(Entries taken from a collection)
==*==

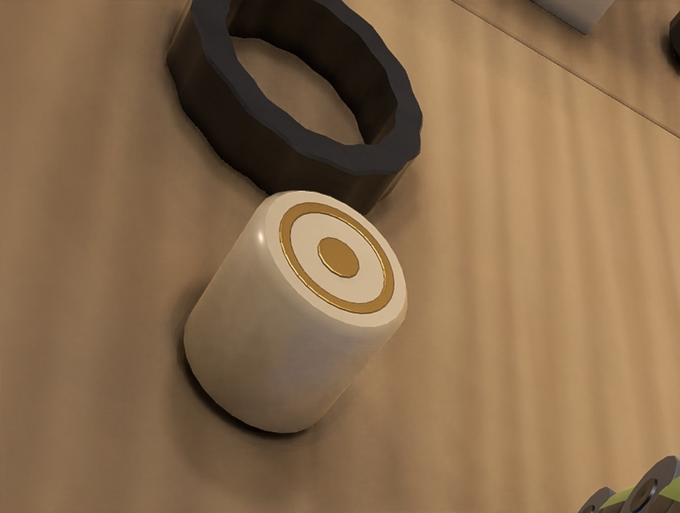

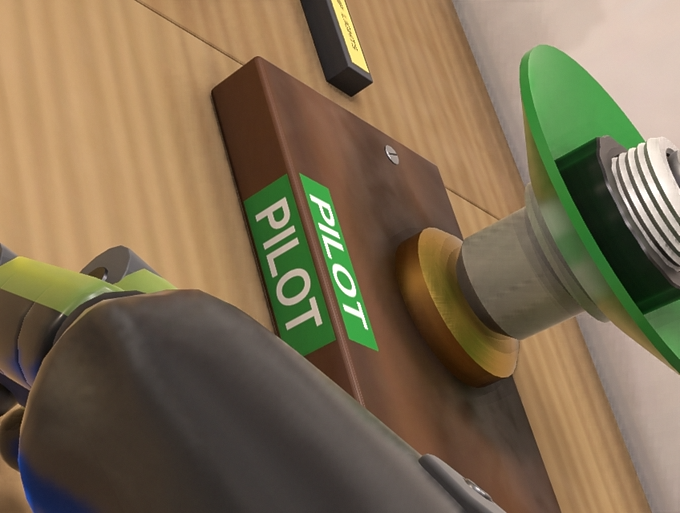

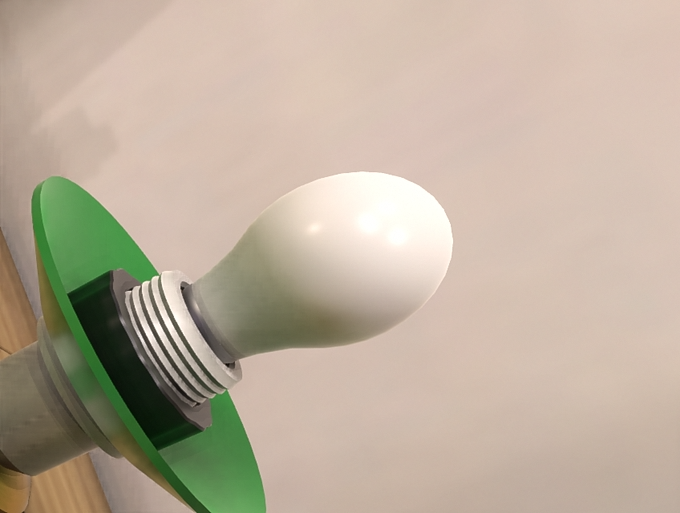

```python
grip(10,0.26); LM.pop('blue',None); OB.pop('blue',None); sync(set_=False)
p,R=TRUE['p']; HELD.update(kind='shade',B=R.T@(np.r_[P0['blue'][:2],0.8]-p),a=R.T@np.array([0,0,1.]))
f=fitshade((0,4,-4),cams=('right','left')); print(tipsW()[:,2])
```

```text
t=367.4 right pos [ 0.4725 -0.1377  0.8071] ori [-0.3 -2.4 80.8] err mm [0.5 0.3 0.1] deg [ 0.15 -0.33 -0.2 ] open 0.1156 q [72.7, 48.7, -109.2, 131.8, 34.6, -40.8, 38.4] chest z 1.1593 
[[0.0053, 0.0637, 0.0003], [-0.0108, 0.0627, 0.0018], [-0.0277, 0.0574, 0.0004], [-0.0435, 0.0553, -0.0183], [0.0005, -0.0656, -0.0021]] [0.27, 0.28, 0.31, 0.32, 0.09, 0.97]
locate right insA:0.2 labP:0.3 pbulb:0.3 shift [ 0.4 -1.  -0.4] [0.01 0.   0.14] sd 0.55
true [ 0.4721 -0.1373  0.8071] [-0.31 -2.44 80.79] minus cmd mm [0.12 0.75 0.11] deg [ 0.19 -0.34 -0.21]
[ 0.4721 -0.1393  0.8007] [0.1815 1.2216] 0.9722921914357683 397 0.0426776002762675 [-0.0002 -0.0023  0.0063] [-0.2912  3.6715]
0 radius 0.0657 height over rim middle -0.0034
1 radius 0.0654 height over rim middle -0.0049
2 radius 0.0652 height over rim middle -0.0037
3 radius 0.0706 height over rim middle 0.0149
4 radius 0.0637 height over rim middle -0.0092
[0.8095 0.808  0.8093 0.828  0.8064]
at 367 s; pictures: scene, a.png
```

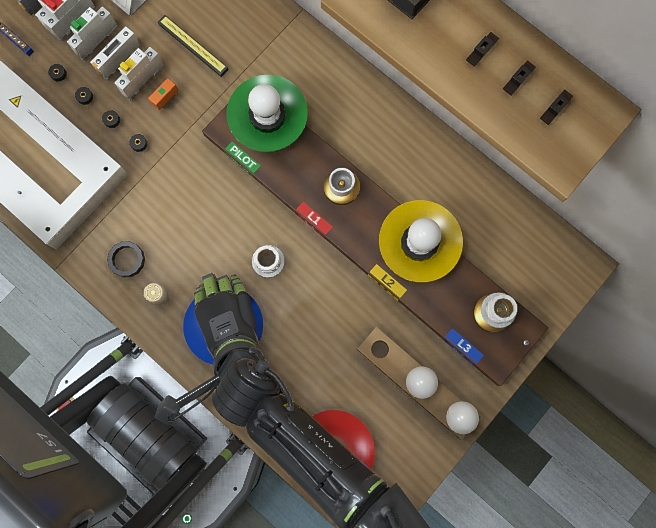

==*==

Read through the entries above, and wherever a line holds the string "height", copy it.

0 radius 0.0657 height over rim middle -0.0034
1 radius 0.0654 height over rim middle -0.0049
2 radius 0.0652 height over rim middle -0.0037
3 radius 0.0706 height over rim middle 0.0149
4 radius 0.0637 height over rim middle -0.0092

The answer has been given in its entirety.